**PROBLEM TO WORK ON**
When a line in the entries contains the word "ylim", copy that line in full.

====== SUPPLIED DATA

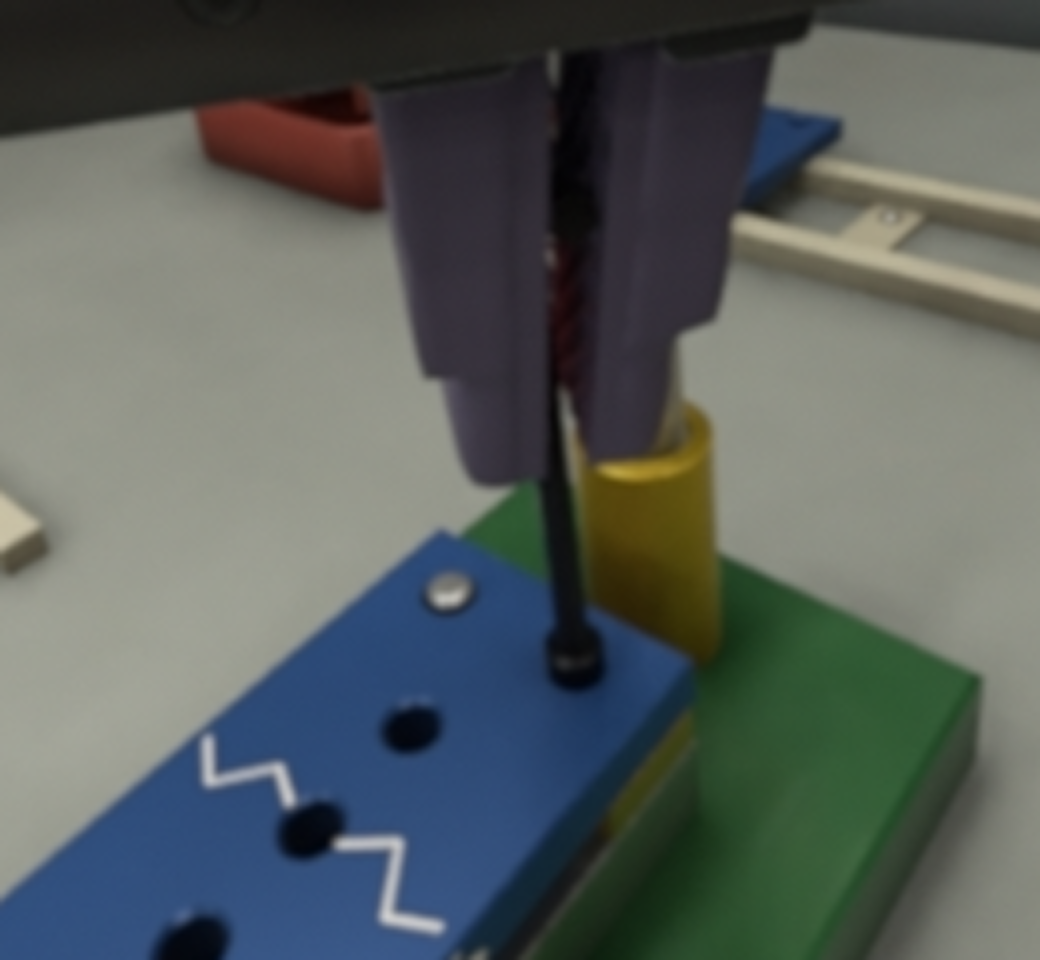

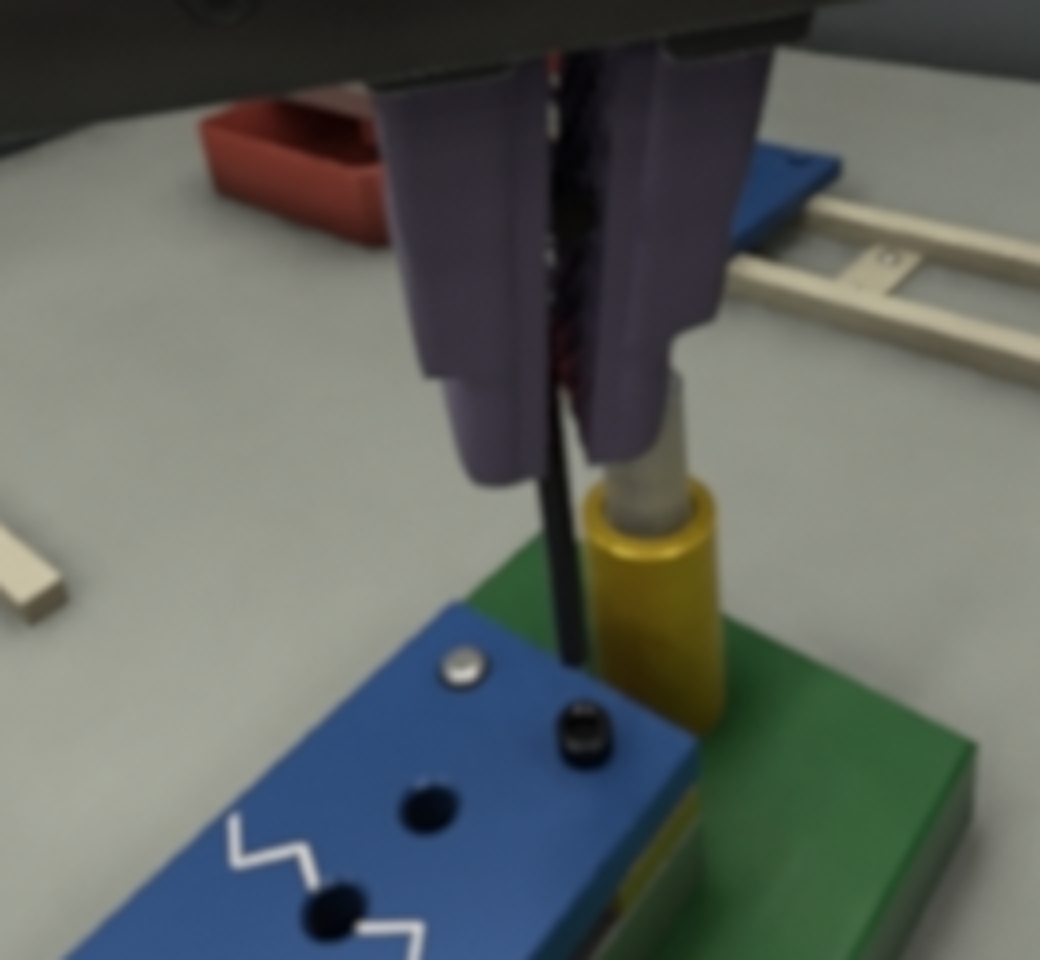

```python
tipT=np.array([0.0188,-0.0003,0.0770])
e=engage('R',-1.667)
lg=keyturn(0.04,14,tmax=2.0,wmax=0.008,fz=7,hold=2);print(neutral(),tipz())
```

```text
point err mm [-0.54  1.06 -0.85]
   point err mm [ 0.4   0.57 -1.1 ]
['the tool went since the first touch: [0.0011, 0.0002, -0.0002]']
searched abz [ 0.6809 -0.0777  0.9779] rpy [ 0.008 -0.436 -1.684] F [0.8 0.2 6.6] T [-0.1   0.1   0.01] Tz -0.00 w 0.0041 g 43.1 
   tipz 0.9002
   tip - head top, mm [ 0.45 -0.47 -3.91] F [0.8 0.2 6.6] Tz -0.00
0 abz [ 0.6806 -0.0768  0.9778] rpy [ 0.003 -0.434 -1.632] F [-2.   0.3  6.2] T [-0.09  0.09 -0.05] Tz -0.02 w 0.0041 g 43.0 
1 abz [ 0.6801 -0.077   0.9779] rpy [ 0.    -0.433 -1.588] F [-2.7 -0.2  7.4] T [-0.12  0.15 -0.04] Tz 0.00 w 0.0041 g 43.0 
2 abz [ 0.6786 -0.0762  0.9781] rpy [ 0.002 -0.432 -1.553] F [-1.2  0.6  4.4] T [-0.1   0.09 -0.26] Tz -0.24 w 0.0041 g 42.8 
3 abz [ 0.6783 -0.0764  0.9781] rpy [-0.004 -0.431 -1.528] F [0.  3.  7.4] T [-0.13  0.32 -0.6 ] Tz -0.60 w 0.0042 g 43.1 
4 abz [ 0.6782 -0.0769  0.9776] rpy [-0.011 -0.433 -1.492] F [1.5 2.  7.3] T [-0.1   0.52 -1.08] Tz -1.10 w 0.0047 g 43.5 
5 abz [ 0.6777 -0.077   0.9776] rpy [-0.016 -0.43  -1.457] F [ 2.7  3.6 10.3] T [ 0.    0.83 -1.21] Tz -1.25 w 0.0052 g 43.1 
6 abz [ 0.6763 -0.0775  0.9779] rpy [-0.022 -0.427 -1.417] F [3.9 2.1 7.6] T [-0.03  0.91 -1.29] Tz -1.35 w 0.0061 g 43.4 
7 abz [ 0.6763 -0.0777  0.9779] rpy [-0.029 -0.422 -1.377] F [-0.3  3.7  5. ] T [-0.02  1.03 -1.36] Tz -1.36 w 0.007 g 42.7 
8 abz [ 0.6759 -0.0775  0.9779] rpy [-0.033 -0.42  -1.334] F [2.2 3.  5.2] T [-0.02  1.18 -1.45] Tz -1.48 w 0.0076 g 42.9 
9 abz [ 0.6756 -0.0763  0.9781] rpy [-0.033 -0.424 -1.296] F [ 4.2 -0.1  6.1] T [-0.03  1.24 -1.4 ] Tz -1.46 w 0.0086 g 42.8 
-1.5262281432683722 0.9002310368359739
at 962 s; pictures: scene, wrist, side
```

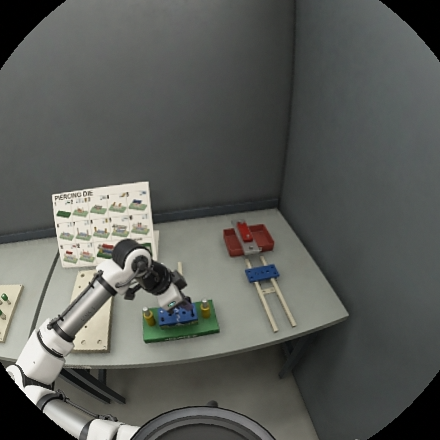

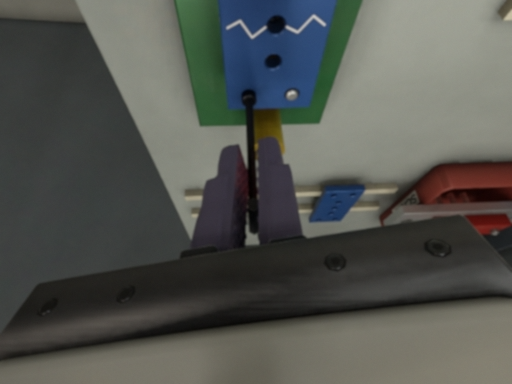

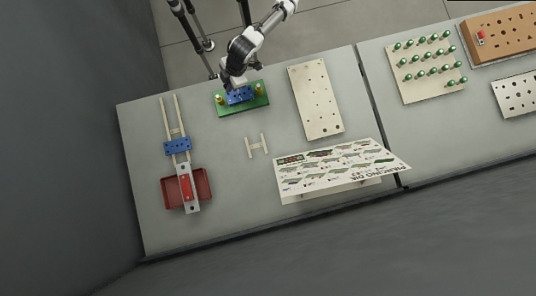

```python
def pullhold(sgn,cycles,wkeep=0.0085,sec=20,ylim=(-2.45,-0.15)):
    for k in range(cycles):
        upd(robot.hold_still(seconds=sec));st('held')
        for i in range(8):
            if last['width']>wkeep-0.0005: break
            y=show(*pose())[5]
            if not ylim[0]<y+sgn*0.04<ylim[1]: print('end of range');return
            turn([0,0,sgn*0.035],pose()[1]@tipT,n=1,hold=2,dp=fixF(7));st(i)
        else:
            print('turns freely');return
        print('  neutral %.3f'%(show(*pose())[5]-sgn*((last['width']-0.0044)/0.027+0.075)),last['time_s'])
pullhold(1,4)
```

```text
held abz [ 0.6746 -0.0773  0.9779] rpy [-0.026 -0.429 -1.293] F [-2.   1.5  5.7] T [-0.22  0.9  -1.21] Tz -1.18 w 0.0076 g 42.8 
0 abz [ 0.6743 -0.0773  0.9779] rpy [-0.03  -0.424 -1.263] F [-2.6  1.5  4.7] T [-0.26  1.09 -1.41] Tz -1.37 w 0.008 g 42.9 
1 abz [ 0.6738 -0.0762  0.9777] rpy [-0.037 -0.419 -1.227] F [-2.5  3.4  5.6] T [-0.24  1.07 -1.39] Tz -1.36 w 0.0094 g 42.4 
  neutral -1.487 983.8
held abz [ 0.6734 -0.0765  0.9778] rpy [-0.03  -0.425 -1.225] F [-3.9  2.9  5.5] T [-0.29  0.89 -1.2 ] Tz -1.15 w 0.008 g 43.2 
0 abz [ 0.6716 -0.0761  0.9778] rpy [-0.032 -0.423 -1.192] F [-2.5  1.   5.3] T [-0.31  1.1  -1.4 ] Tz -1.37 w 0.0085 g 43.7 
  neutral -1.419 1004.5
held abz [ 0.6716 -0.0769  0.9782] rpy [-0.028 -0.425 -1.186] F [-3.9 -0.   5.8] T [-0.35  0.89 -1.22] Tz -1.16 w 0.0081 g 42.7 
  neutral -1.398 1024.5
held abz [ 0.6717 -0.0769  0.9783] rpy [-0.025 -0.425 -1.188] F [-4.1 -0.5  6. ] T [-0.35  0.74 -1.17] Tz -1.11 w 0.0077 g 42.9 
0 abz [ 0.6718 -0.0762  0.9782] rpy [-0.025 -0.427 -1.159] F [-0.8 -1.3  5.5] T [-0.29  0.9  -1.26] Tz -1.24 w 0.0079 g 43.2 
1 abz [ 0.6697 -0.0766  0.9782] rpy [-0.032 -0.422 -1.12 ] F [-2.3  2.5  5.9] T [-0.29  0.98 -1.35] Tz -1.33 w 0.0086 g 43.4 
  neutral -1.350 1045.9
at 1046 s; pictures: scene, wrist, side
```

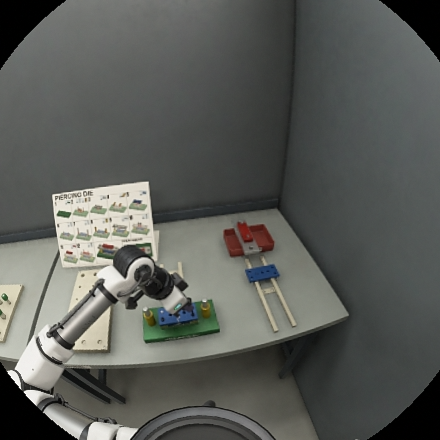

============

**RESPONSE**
def pullhold(sgn,cycles,wkeep=0.0085,sec=20,ylim=(-2.45,-0.15)):
            if not ylim[0]<y+sgn*0.04<ylim[1]: print('end of range');return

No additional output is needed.